Depois de muita insistência, o naturalista levou a ave até uma colina.

Nas primeiras tentativas, nada aconteceu.

Anos de condicionamento tinham limitado sua percepção do que era possível.

Mas, em determinado momento, algo despertou.

A águia abriu suas asas e finalmente voou.

Ela não havia aprendido algo novo.

Apenas descobriu quem realmente era.

O que isso significa para líderes e executivos?

Muitos profissionais talentosos vivem hoje algo semelhante.

Não porque lhes falte capacidade.

Mas porque modelos mentais antigos continuam definindo suas decisões.

Charles Munger, sócio de Warren Buffett, dizia:

“O cérebro humano funciona através de modelos mentais. Quem entende melhor os modelos fundamentais toma decisões melhores.”

Executivos que continuam crescendo ao longo da carreira têm algo em comum:

Eles atualizam constantemente seus modelos mentais.

Aprendem.
Questionam.
Exploram novas perspectivas.

E, principalmente, não permitem que o sucesso do passado limite o potencial do futuro.

Onde entram mentoria e coaching

Em muitos casos, o maior obstáculo para o crescimento profissional não é externo. É a própria forma de pensar.

Por isso, mentoria e coaching se tornaram ferramentas cada vez mais relevantes no desenvolvimento de líderes.

Não se trata de ensinar teoria. Mas de provocar reflexões profundas sobre:

  • decisões estratégicas
  • posicionamento profissional
  • visão de longo prazo
  • expansão de perspectiva

Frequentemente, o papel de um mentor é simples e poderoso ao mesmo tempo:

mostrar a um executivo que ele ainda pode voar mais alto.

Dez atitudes que diferenciam executivos extraordinários

Algumas atitudes são recorrentes em líderes que continuam evoluindo ao longo da carreira.

1. Clareza de propósito

Como dizia Viktor Frankl:

“Quem tem um porquê enfrenta quase qualquer como.”

2. Aprendizado contínuo

Conhecimento hoje tem prazo de validade.

Executivos que param de aprender começam a perder relevância.

3. Autoconhecimento

Liderança começa pela capacidade de compreender a si mesmo.

4. Coragem para sair da zona de conforto

Estabilidade excessiva pode ser o início da obsolescência.

5. Visão de longo prazo

Líderes extraordinários não apenas reagem ao futuro — eles o constroem.

6. Protagonismo

Carreiras relevantes não são conduzidas por terceiros.

7. Metas claras

Objetivos bem definidos transformam ambição em realização.

8. Questionamento constante

Modelos mentais precisam ser atualizados continuamente.

9. Resiliência

Toda trajetória significativa envolve obstáculos.

10. Aceitação de desafios

Grandes oportunidades quase sempre vêm acompanhadas de riscos.

E daí…

No fundo, a decisão continua sendo extremamente simples.

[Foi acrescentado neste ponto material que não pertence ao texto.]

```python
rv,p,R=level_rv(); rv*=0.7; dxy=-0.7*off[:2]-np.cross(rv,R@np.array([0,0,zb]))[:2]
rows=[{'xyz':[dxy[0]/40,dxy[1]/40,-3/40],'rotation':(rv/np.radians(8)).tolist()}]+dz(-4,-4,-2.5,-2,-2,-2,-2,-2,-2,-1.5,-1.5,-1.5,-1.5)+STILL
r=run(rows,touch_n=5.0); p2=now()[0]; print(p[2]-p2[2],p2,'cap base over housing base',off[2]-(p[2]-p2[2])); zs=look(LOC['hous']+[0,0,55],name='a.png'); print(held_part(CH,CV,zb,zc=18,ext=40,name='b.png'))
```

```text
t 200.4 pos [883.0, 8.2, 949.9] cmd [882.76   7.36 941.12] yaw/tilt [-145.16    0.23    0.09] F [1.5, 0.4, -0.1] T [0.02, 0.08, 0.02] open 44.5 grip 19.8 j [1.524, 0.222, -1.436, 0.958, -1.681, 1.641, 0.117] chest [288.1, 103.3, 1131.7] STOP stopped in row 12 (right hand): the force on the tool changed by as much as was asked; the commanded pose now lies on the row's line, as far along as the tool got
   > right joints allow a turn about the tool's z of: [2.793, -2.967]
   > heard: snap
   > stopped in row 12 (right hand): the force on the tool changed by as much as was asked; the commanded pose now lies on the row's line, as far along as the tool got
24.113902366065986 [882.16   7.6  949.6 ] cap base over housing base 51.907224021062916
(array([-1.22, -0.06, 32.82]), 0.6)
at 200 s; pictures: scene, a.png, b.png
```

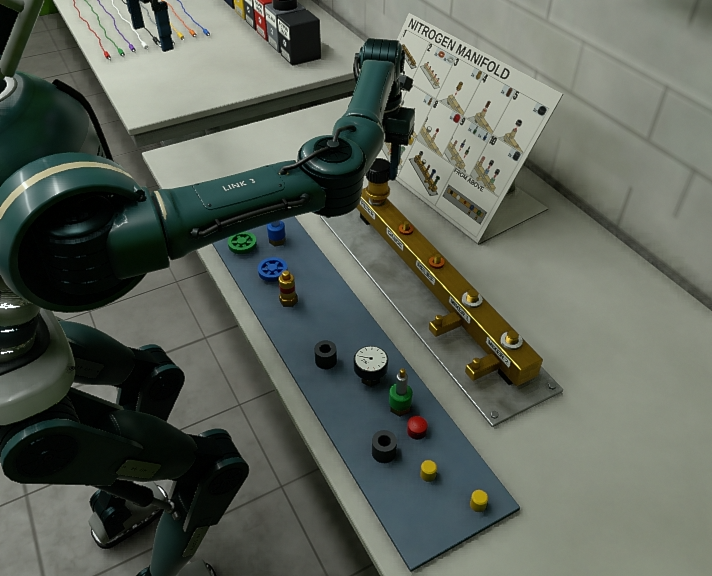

Você quer apenas manter sua posição…
ou continuar expandindo seu potencial?

Porque, no mundo corporativo atual, existem dois tipos de profissionais:

  • os que se acomodam ao que já conquistaram
  • e os que continuam evoluindo

Alguns vivem confortavelmente em galinheiros corporativos.

Outros descobrem que ainda têm asas para voos muito maiores.